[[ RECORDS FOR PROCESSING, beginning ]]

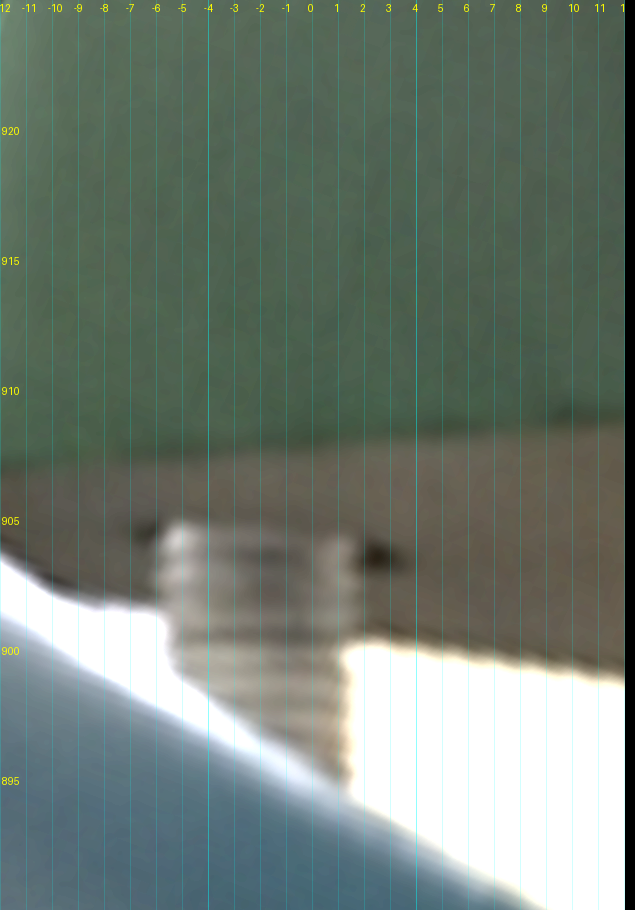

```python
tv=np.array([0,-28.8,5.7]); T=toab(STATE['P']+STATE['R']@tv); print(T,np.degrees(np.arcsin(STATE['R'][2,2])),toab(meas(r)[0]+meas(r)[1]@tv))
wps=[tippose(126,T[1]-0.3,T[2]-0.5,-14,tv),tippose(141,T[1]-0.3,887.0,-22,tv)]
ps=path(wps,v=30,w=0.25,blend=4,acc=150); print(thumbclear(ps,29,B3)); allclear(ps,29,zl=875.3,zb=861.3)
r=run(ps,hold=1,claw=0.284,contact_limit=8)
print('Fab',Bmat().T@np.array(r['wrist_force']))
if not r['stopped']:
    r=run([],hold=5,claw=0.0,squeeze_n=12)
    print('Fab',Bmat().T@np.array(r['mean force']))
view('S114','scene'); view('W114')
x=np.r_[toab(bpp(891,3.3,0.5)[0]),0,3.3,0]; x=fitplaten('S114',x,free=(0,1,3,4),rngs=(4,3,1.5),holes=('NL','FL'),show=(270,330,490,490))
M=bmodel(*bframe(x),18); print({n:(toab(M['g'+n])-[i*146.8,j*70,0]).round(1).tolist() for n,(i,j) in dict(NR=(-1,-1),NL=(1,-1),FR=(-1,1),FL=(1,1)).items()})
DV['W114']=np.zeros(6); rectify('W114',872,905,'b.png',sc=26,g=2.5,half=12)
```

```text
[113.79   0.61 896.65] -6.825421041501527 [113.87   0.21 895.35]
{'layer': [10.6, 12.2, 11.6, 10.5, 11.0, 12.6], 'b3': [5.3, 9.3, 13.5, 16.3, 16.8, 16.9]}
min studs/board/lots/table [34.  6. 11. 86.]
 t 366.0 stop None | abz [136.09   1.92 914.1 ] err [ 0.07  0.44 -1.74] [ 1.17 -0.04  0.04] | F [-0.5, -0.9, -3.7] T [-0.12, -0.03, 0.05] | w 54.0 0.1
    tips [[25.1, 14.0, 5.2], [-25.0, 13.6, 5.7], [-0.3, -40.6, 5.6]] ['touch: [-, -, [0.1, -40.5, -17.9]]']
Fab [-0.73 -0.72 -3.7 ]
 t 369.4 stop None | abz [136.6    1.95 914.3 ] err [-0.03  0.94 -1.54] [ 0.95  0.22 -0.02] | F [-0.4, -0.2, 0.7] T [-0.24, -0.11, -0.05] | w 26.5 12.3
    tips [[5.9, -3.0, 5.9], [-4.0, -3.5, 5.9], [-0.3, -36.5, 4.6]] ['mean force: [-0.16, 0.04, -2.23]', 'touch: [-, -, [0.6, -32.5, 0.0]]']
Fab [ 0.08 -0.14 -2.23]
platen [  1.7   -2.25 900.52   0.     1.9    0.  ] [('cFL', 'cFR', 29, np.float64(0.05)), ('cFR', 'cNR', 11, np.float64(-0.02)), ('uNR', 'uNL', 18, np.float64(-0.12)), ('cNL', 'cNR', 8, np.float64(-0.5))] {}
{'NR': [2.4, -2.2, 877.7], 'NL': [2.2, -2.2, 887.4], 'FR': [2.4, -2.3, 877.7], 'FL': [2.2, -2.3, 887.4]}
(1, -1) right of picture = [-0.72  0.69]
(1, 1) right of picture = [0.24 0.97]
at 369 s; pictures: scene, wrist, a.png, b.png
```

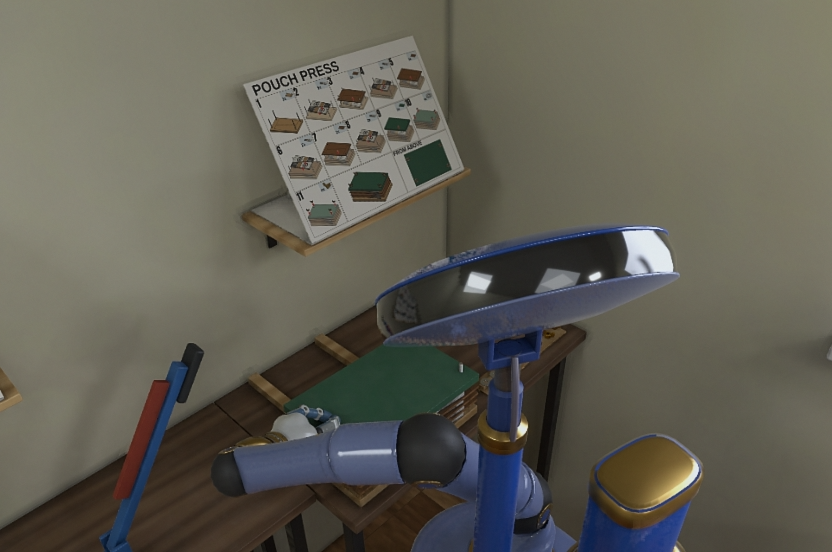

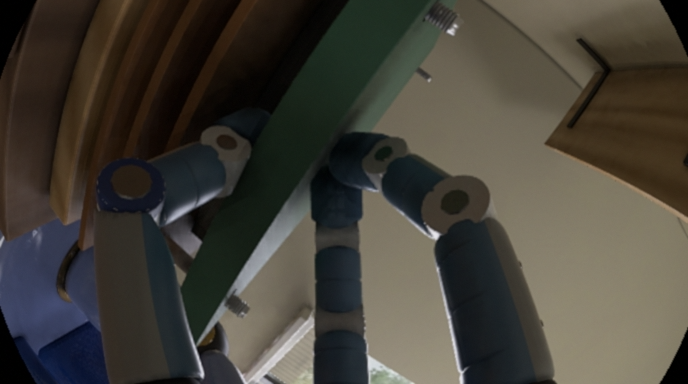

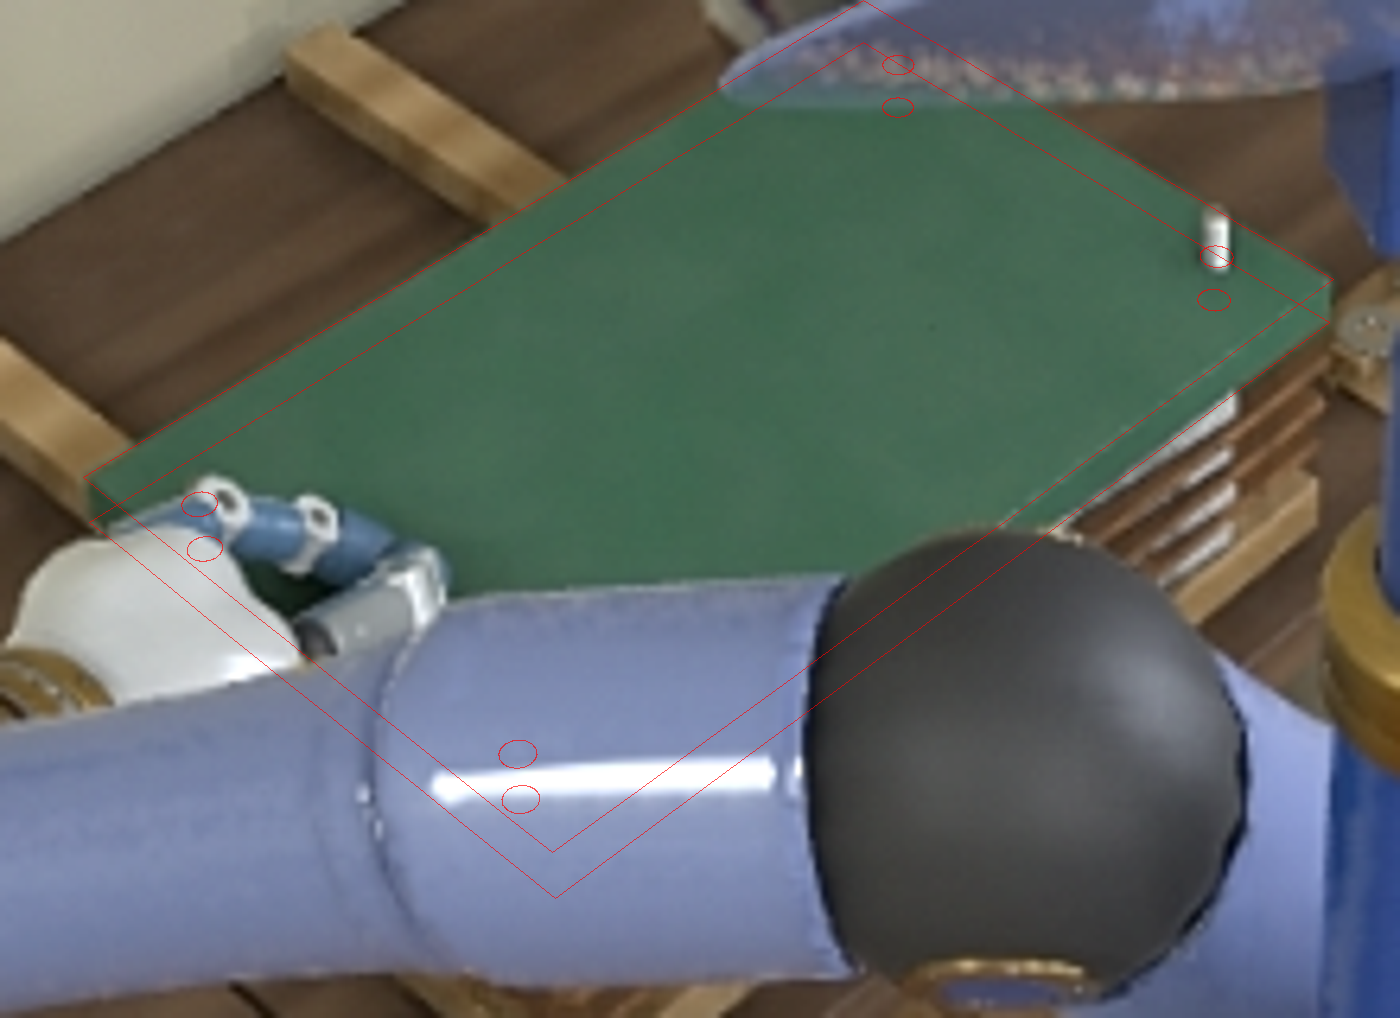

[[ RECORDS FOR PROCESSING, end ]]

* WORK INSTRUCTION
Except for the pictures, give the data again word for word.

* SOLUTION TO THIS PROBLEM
```python
tv=np.array([0,-28.8,5.7]); T=toab(STATE['P']+STATE['R']@tv); print(T,np.degrees(np.arcsin(STATE['R'][2,2])),toab(meas(r)[0]+meas(r)[1]@tv))
wps=[tippose(126,T[1]-0.3,T[2]-0.5,-14,tv),tippose(141,T[1]-0.3,887.0,-22,tv)]
ps=path(wps,v=30,w=0.25,blend=4,acc=150); print(thumbclear(ps,29,B3)); allclear(ps,29,zl=875.3,zb=861.3)
r=run(ps,hold=1,claw=0.284,contact_limit=8)
print('Fab',Bmat().T@np.array(r['wrist_force']))
if not r['stopped']:
    r=run([],hold=5,claw=0.0,squeeze_n=12)
    print('Fab',Bmat().T@np.array(r['mean force']))
view('S114','scene'); view('W114')
x=np.r_[toab(bpp(891,3.3,0.5)[0]),0,3.3,0]; x=fitplaten('S114',x,free=(0,1,3,4),rngs=(4,3,1.5),holes=('NL','FL'),show=(270,330,490,490))
M=bmodel(*bframe(x),18); print({n:(toab(M['g'+n])-[i*146.8,j*70,0]).round(1).tolist() for n,(i,j) in dict(NR=(-1,-1),NL=(1,-1),FR=(-1,1),FL=(1,1)).items()})
DV['W114']=np.zeros(6); rectify('W114',872,905,'b.png',sc=26,g=2.5,half=12)
```

```text
[113.79   0.61 896.65] -6.825421041501527 [113.87   0.21 895.35]
{'layer': [10.6, 12.2, 11.6, 10.5, 11.0, 12.6], 'b3': [5.3, 9.3, 13.5, 16.3, 16.8, 16.9]}
min studs/board/lots/table [34.  6. 11. 86.]
 t 366.0 stop None | abz [136.09   1.92 914.1 ] err [ 0.07  0.44 -1.74] [ 1.17 -0.04  0.04] | F [-0.5, -0.9, -3.7] T [-0.12, -0.03, 0.05] | w 54.0 0.1
    tips [[25.1, 14.0, 5.2], [-25.0, 13.6, 5.7], [-0.3, -40.6, 5.6]] ['touch: [-, -, [0.1, -40.5, -17.9]]']
Fab [-0.73 -0.72 -3.7 ]
 t 369.4 stop None | abz [136.6    1.95 914.3 ] err [-0.03  0.94 -1.54] [ 0.95  0.22 -0.02] | F [-0.4, -0.2, 0.7] T [-0.24, -0.11, -0.05] | w 26.5 12.3
    tips [[5.9, -3.0, 5.9], [-4.0, -3.5, 5.9], [-0.3, -36.5, 4.6]] ['mean force: [-0.16, 0.04, -2.23]', 'touch: [-, -, [0.6, -32.5, 0.0]]']
Fab [ 0.08 -0.14 -2.23]
platen [  1.7   -2.25 900.52   0.     1.9    0.  ] [('cFL', 'cFR', 29, np.float64(0.05)), ('cFR', 'cNR', 11, np.float64(-0.02)), ('uNR', 'uNL', 18, np.float64(-0.12)), ('cNL', 'cNR', 8, np.float64(-0.5))] {}
{'NR': [2.4, -2.2, 877.7], 'NL': [2.2, -2.2, 887.4], 'FR': [2.4, -2.3, 877.7], 'FL': [2.2, -2.3, 887.4]}
(1, -1) right of picture = [-0.72  0.69]
(1, 1) right of picture = [0.24 0.97]
at 369 s; pictures: scene, wrist, a.png, b.png
```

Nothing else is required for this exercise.